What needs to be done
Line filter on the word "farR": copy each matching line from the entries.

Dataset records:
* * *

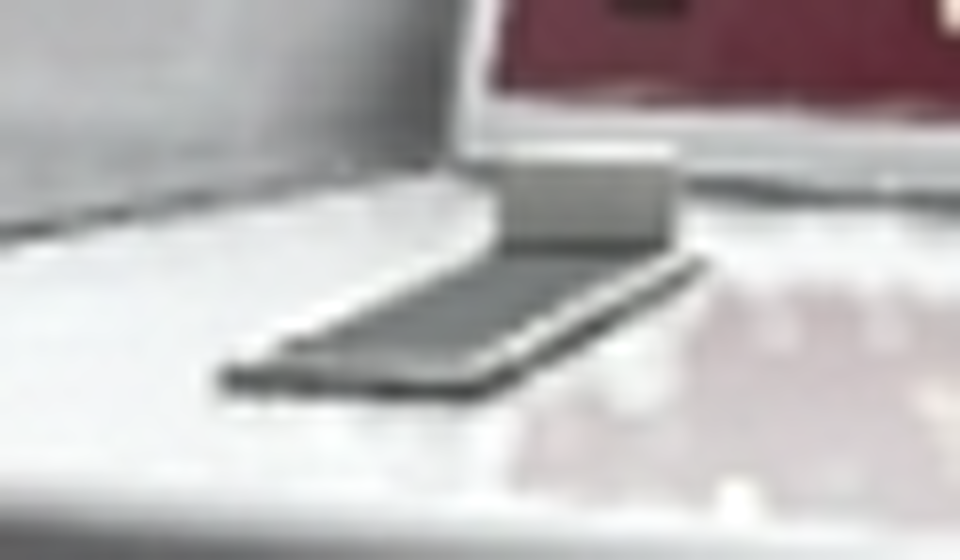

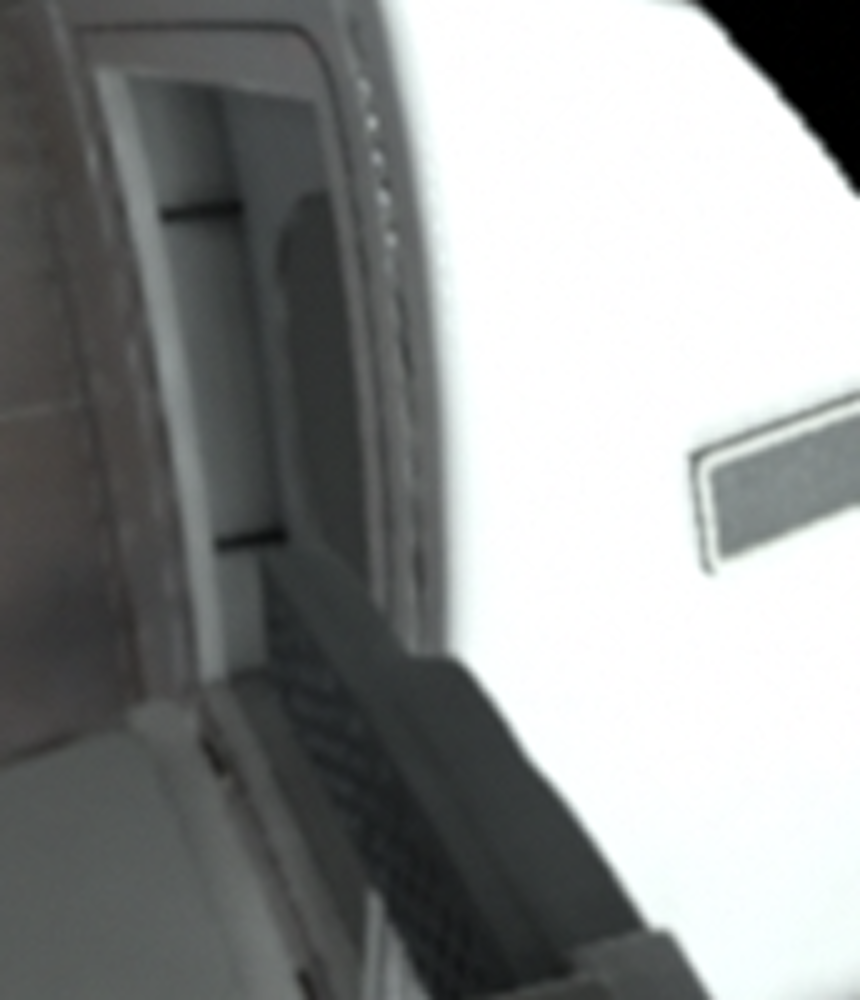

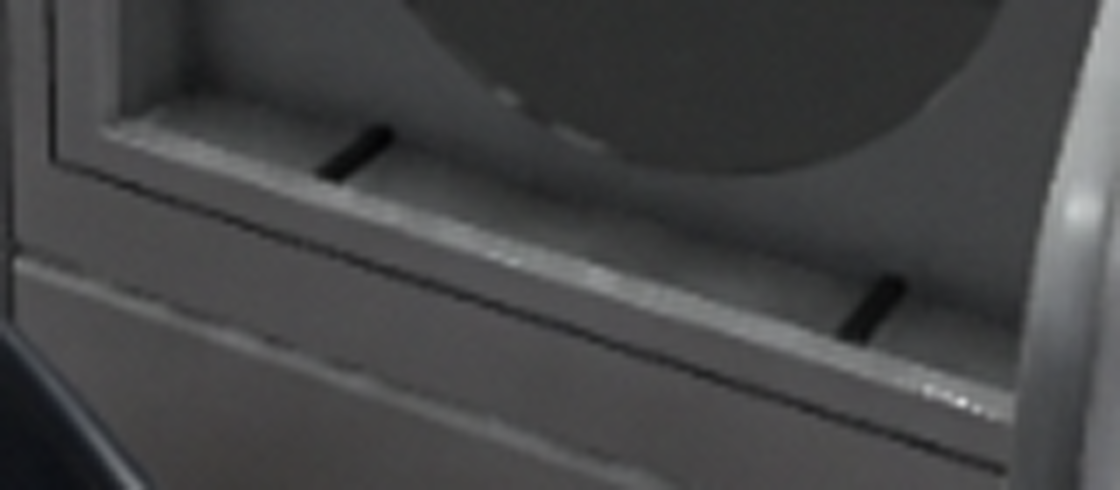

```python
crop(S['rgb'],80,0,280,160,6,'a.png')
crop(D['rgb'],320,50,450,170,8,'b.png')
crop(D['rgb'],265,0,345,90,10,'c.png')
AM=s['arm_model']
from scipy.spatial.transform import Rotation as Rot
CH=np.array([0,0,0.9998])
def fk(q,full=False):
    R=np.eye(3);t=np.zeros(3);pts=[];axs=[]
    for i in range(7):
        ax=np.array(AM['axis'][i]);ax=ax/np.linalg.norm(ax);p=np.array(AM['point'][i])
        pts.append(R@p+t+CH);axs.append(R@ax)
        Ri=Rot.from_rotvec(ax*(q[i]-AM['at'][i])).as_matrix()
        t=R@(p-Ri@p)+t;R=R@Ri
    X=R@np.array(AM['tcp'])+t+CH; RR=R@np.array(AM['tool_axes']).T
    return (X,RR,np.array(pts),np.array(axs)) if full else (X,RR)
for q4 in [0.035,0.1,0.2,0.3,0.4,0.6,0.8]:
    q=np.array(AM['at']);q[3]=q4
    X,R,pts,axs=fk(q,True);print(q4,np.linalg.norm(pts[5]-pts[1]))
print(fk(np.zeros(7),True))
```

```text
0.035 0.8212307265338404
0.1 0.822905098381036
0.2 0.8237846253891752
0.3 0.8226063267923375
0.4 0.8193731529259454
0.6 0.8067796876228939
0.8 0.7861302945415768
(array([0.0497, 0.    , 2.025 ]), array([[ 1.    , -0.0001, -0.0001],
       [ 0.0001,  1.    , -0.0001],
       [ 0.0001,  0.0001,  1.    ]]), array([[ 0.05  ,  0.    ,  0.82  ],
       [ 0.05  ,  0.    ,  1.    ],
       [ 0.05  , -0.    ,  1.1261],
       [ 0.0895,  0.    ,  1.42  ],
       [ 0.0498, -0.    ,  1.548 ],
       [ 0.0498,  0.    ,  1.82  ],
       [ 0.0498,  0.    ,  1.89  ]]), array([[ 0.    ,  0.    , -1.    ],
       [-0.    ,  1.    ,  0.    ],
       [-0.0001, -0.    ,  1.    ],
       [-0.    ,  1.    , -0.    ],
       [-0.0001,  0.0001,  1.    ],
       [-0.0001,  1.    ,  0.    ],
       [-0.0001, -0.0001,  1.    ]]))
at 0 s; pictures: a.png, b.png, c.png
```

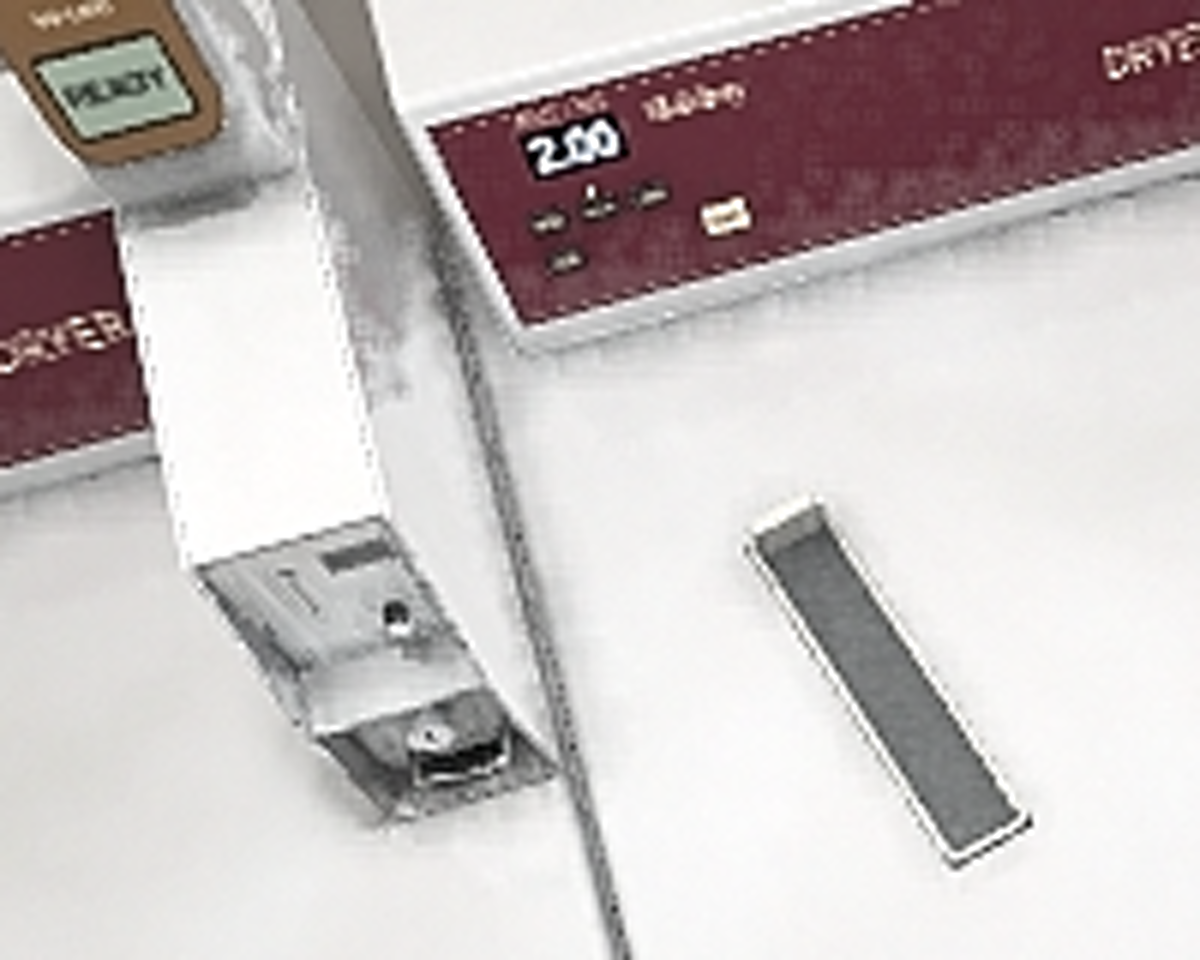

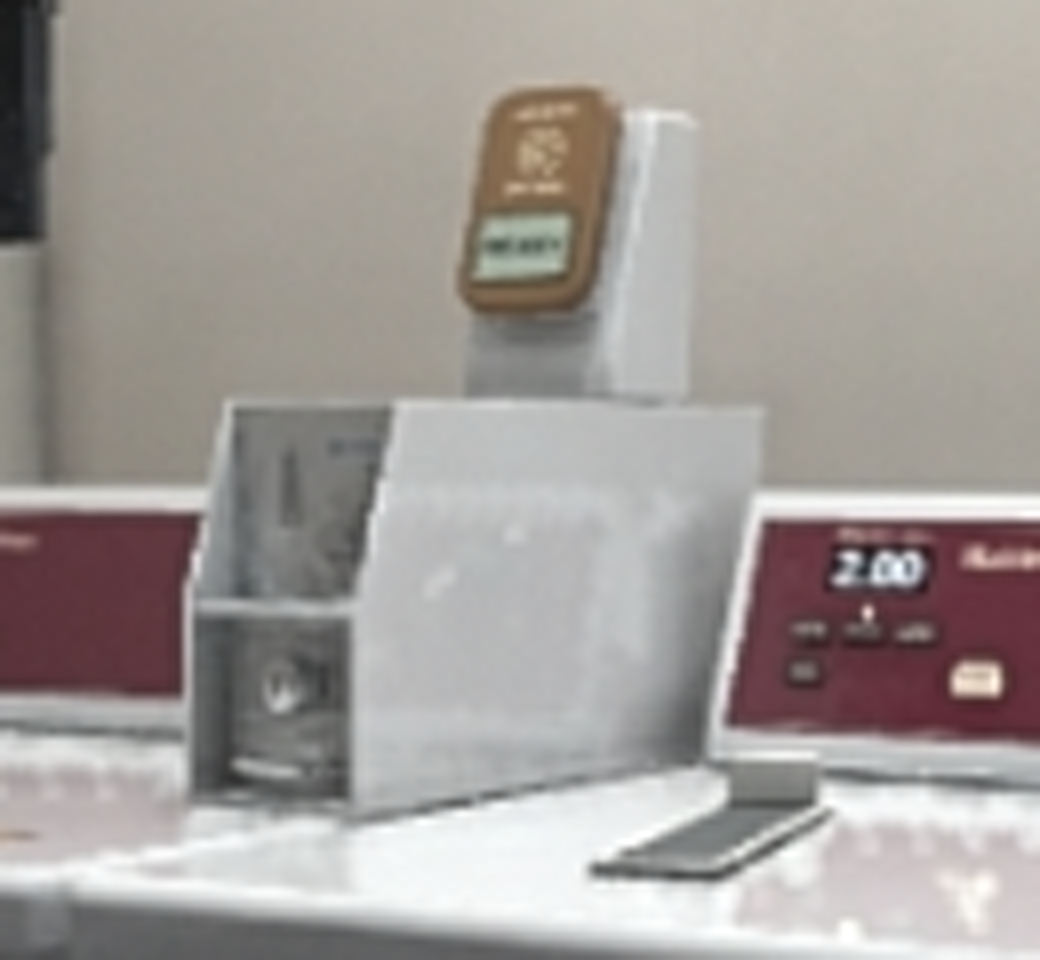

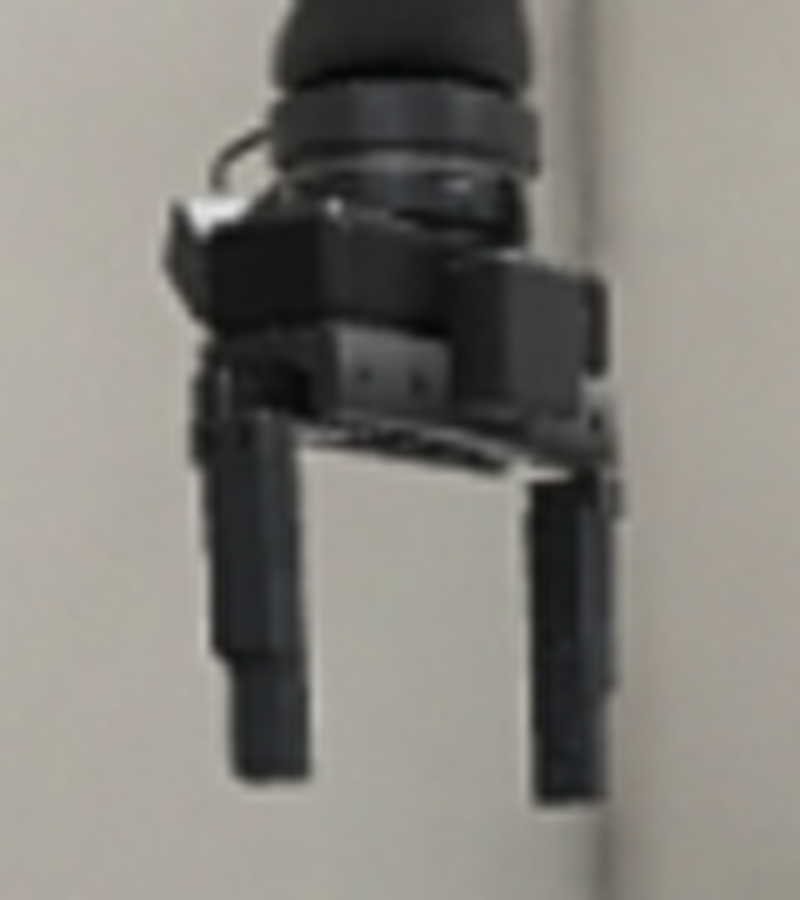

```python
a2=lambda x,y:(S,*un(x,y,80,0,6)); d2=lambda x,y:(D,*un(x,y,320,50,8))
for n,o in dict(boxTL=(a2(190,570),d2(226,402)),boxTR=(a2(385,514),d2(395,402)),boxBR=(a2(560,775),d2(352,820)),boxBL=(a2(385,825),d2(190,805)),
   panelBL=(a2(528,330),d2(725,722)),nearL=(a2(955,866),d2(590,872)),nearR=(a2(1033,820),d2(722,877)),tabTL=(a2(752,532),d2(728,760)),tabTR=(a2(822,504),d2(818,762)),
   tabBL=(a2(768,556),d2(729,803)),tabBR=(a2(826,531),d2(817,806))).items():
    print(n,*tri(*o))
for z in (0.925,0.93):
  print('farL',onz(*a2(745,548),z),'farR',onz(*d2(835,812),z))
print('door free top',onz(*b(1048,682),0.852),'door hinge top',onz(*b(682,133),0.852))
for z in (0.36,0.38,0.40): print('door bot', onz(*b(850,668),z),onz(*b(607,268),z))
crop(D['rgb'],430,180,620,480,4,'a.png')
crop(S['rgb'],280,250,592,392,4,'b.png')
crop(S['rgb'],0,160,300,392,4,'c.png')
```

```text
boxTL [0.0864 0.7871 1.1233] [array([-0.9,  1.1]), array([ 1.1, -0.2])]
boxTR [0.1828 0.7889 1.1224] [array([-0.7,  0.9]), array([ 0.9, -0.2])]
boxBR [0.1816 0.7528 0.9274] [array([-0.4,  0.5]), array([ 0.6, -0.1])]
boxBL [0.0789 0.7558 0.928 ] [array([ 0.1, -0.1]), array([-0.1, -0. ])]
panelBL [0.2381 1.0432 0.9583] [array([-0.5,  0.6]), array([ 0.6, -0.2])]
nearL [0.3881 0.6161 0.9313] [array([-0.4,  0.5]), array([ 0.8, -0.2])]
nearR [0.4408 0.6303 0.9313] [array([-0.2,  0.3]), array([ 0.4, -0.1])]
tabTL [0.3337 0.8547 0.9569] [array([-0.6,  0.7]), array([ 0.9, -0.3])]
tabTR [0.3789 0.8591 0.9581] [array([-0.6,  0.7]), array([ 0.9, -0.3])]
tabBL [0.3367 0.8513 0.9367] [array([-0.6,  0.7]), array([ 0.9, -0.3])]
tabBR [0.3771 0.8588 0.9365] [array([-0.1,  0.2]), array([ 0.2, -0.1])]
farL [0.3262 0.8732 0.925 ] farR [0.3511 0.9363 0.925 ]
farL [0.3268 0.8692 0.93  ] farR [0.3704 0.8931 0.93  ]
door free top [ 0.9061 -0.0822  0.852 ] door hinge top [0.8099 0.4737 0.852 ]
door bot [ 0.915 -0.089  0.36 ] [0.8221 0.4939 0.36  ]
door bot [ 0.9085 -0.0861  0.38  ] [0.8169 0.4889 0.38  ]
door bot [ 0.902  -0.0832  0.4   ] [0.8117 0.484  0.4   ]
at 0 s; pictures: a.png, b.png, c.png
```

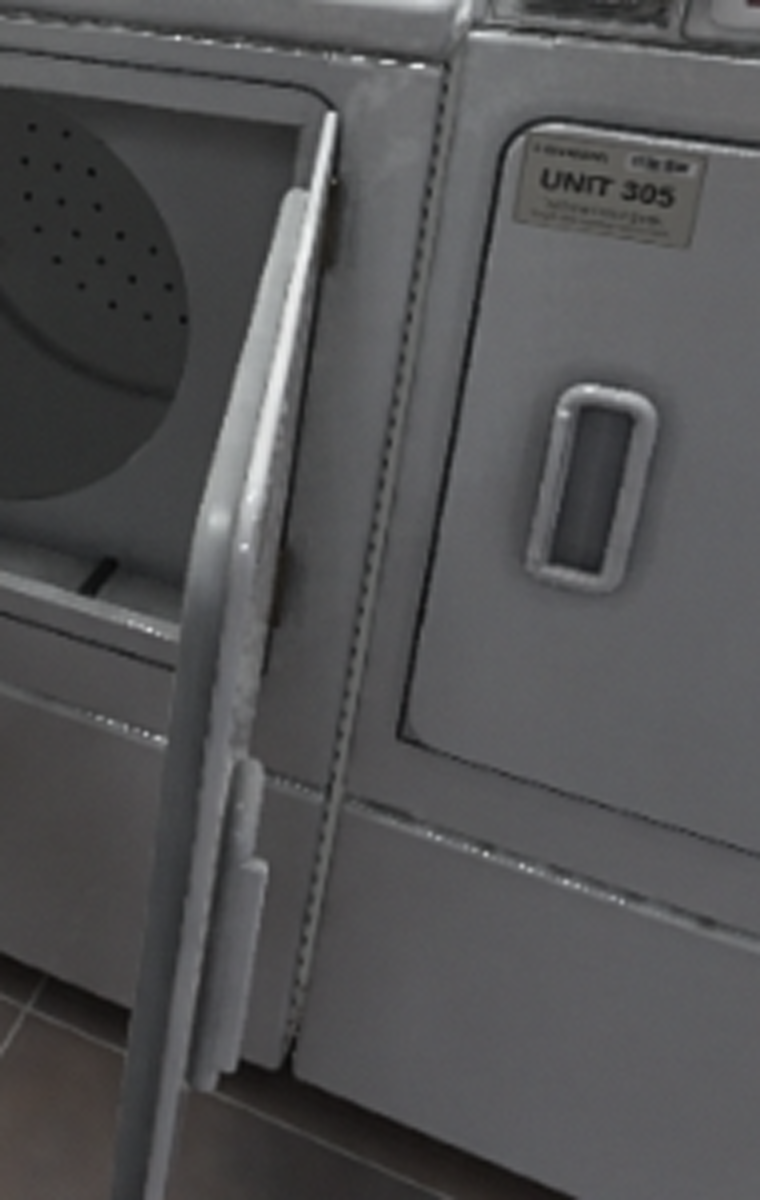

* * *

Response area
  print('farL',onz(*a2(745,548),z),'farR',onz(*d2(835,812),z))
farL [0.3262 0.8732 0.925 ] farR [0.3511 0.9363 0.925 ]
farL [0.3268 0.8692 0.93  ] farR [0.3704 0.8931 0.93  ]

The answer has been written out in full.